To resolve this, you can add an entry for the SCSI
driver module to your /etc/conf.modules
that tells kerneld which of the many possible SCSI controller
modules it should load:
alias scd0 sr_mod # sr_mod for SCSI CD-ROM's ...
alias scsi_hostadapter aha1542 # ... need the Adaptec driver |
This only works with kernel version 1.3.82 or later.
This works if you have only one SCSI controller. If you
have more than one, things become a little more
difficult.
In general, you cannot have kerneld load a driver for a
SCSI host adapter, if a driver for another host adapter is
already installed. You must either build both drivers into
your kernel (not as modules), or load the modules
manually.
Tip: There is a way that you can
have kerneld load multiple SCSI drivers. James Tsiao came up
with this idea:
You can easily have kerneld load the second scsi
driver by setting up the dependency in your modules.dep by
hand. You just need an entry like:
/lib/modules/2.0.30/scsi/st.o: /lib/modules/2.0.30/scsi/aha1542.o |
To have kerneld load the
aha1542.o before it loads
st.o. My machine at home is set up
almost exactly like the setup above, and it works fine for
all my secondary scsi devices, including tape, cd-rom, and
generic scsi devices. The drawback is that
depmod -a can't autodetect these
dependencies, so the user needs to add them by hand, and
not run depmod -a on boot up. But once
it is set up, kerneld will autoload the
aha1542.o just
fine.
You should be aware, that this technique only works if
you have different kinds of SCSI devices on the two
controllers, for example, hard disks on one controller, and
cd-rom drives, tapes or generic SCSI devices on another.

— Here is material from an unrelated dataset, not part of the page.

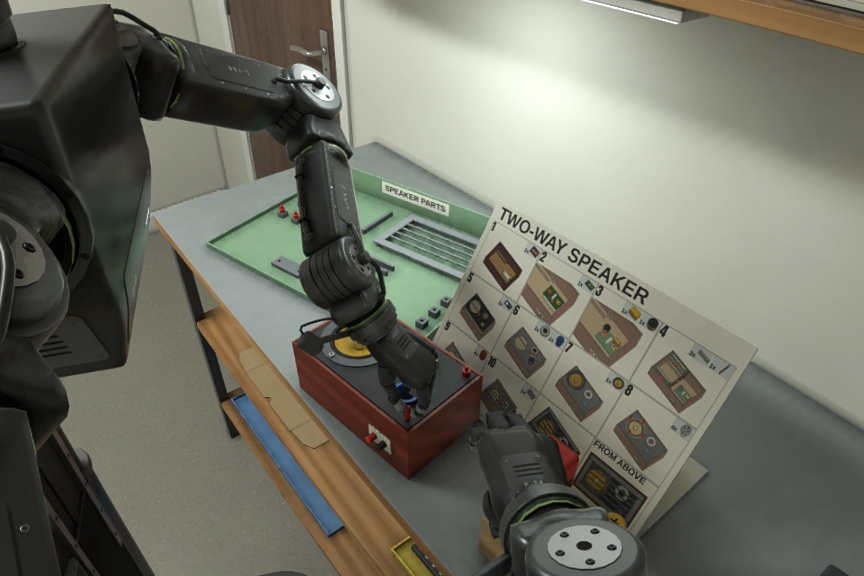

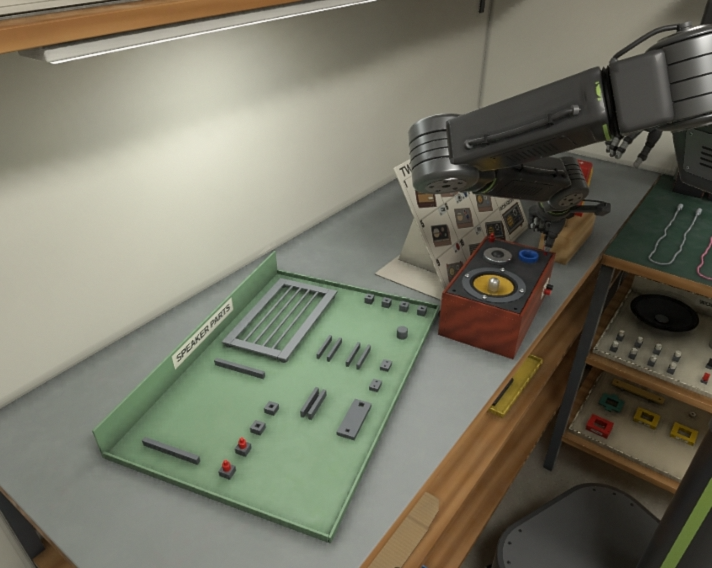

Sometimes, just loading the module is not enough to get
things working. For instance, if you have your sound card
compiled as a module, it is often convenient to set a certain
volume level. Only problem is, the setting vanishes the next
time the module is loaded. Here is a neat trick from Ben
Galliart (<bgallia@luc.edu>):
The final solution required installing the setmix package and then
adding the following line to my
/etc/conf.modules:
post-install sound /usr/local/bin/setmix -f /etc/volume.conf |
What this does is that after the sound module is loaded,
kerneld runs the command indicated by the
post-install sound entry. So the sound
module gets configured with the command
/usr/local/bin/setmix -f
/etc/volume.conf.
This may be useful for other modules as well, for
example the lp module can be configured
with the tunelp program by adding
post-install lp tunelp options |
For kerneld to recognize these options, you will need a
version of kerneld that is 1.3.69f or later.
Note: An earlier version of this mini-HOWTO mentioned a
pre-remove option, that might be used to run a command just
before kerneld removed a module. However, this has never
worked and its use is therefore discouraged - most likely,
this option will disappear in a future kerneld release. The
whole issue of module settings is undergoing some change at
the moment, and may look different on your system by the
time you read this.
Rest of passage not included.